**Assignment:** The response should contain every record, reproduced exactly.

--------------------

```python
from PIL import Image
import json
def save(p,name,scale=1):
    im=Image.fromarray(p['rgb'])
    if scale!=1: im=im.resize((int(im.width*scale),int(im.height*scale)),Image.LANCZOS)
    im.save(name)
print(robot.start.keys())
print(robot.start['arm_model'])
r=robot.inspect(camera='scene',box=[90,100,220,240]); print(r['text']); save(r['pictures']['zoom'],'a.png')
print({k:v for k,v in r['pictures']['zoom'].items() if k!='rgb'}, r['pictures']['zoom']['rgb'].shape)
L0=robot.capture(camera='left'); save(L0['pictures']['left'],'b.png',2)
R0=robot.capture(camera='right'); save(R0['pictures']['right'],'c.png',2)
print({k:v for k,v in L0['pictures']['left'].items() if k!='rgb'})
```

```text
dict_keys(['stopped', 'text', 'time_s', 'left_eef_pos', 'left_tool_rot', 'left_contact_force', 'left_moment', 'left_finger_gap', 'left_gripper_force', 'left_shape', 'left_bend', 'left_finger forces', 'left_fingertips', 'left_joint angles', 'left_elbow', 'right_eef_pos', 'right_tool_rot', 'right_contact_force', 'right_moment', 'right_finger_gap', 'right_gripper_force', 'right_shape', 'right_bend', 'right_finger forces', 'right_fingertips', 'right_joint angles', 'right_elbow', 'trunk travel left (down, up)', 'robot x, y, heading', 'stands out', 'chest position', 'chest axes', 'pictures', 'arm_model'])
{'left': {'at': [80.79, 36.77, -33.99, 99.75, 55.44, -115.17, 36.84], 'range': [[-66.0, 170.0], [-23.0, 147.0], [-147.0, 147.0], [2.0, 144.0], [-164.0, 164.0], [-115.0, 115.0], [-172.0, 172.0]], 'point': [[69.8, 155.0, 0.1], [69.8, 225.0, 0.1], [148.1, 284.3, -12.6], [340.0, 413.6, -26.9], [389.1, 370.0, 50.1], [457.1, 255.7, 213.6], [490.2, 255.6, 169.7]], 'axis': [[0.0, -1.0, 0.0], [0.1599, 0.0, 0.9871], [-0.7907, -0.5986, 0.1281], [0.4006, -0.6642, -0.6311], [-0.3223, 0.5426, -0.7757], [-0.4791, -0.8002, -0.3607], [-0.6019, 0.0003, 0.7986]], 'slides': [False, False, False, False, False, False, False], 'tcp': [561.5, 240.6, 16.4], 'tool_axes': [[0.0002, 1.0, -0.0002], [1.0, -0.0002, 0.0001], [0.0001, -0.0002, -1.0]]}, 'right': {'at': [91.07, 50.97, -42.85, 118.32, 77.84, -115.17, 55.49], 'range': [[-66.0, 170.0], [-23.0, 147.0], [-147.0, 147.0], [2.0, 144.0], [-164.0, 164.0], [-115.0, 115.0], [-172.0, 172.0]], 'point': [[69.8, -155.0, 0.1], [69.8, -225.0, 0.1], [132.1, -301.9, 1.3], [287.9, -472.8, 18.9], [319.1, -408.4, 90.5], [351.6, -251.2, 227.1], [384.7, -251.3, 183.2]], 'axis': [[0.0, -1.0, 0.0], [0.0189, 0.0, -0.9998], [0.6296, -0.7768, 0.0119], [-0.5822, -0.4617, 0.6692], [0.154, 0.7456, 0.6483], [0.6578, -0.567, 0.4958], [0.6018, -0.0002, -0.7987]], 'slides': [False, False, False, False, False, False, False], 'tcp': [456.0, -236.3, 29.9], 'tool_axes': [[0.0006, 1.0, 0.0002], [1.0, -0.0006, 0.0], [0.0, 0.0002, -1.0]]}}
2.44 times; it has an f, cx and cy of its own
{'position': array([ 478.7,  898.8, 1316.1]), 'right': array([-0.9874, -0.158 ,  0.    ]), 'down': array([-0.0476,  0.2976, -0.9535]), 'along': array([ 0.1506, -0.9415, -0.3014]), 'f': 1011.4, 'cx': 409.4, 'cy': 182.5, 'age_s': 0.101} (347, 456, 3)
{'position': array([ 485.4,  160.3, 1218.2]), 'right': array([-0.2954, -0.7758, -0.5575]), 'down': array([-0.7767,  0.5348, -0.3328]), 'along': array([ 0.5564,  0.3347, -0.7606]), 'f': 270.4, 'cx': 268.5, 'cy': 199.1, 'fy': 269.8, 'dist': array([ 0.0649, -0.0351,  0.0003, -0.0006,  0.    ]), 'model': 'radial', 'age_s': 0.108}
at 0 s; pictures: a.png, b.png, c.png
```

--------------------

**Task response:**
```python
from PIL import Image
import json
def save(p,name,scale=1):
    im=Image.fromarray(p['rgb'])
    if scale!=1: im=im.resize((int(im.width*scale),int(im.height*scale)),Image.LANCZOS)
    im.save(name)
print(robot.start.keys())
print(robot.start['arm_model'])
r=robot.inspect(camera='scene',box=[90,100,220,240]); print(r['text']); save(r['pictures']['zoom'],'a.png')
print({k:v for k,v in r['pictures']['zoom'].items() if k!='rgb'}, r['pictures']['zoom']['rgb'].shape)
L0=robot.capture(camera='left'); save(L0['pictures']['left'],'b.png',2)
R0=robot.capture(camera='right'); save(R0['pictures']['right'],'c.png',2)
print({k:v for k,v in L0['pictures']['left'].items() if k!='rgb'})
```

```text
dict_keys(['stopped', 'text', 'time_s', 'left_eef_pos', 'left_tool_rot', 'left_contact_force', 'left_moment', 'left_finger_gap', 'left_gripper_force', 'left_shape', 'left_bend', 'left_finger forces', 'left_fingertips', 'left_joint angles', 'left_elbow', 'right_eef_pos', 'right_tool_rot', 'right_contact_force', 'right_moment', 'right_finger_gap', 'right_gripper_force', 'right_shape', 'right_bend', 'right_finger forces', 'right_fingertips', 'right_joint angles', 'right_elbow', 'trunk travel left (down, up)', 'robot x, y, heading', 'stands out', 'chest position', 'chest axes', 'pictures', 'arm_model'])
{'left': {'at': [80.79, 36.77, -33.99, 99.75, 55.44, -115.17, 36.84], 'range': [[-66.0, 170.0], [-23.0, 147.0], [-147.0, 147.0], [2.0, 144.0], [-164.0, 164.0], [-115.0, 115.0], [-172.0, 172.0]], 'point': [[69.8, 155.0, 0.1], [69.8, 225.0, 0.1], [148.1, 284.3, -12.6], [340.0, 413.6, -26.9], [389.1, 370.0, 50.1], [457.1, 255.7, 213.6], [490.2, 255.6, 169.7]], 'axis': [[0.0, -1.0, 0.0], [0.1599, 0.0, 0.9871], [-0.7907, -0.5986, 0.1281], [0.4006, -0.6642, -0.6311], [-0.3223, 0.5426, -0.7757], [-0.4791, -0.8002, -0.3607], [-0.6019, 0.0003, 0.7986]], 'slides': [False, False, False, False, False, False, False], 'tcp': [561.5, 240.6, 16.4], 'tool_axes': [[0.0002, 1.0, -0.0002], [1.0, -0.0002, 0.0001], [0.0001, -0.0002, -1.0]]}, 'right': {'at': [91.07, 50.97, -42.85, 118.32, 77.84, -115.17, 55.49], 'range': [[-66.0, 170.0], [-23.0, 147.0], [-147.0, 147.0], [2.0, 144.0], [-164.0, 164.0], [-115.0, 115.0], [-172.0, 172.0]], 'point': [[69.8, -155.0, 0.1], [69.8, -225.0, 0.1], [132.1, -301.9, 1.3], [287.9, -472.8, 18.9], [319.1, -408.4, 90.5], [351.6, -251.2, 227.1], [384.7, -251.3, 183.2]], 'axis': [[0.0, -1.0, 0.0], [0.0189, 0.0, -0.9998], [0.6296, -0.7768, 0.0119], [-0.5822, -0.4617, 0.6692], [0.154, 0.7456, 0.6483], [0.6578, -0.567, 0.4958], [0.6018, -0.0002, -0.7987]], 'slides': [False, False, False, False, False, False, False], 'tcp': [456.0, -236.3, 29.9], 'tool_axes': [[0.0006, 1.0, 0.0002], [1.0, -0.0006, 0.0], [0.0, 0.0002, -1.0]]}}
2.44 times; it has an f, cx and cy of its own
{'position': array([ 478.7,  898.8, 1316.1]), 'right': array([-0.9874, -0.158 ,  0.    ]), 'down': array([-0.0476,  0.2976, -0.9535]), 'along': array([ 0.1506, -0.9415, -0.3014]), 'f': 1011.4, 'cx': 409.4, 'cy': 182.5, 'age_s': 0.101} (347, 456, 3)
{'position': array([ 485.4,  160.3, 1218.2]), 'right': array([-0.2954, -0.7758, -0.5575]), 'down': array([-0.7767,  0.5348, -0.3328]), 'along': array([ 0.5564,  0.3347, -0.7606]), 'f': 270.4, 'cx': 268.5, 'cy': 199.1, 'fy': 269.8, 'dist': array([ 0.0649, -0.0351,  0.0003, -0.0006,  0.    ]), 'model': 'radial', 'age_s': 0.108}
at 0 s; pictures: a.png, b.png, c.png
```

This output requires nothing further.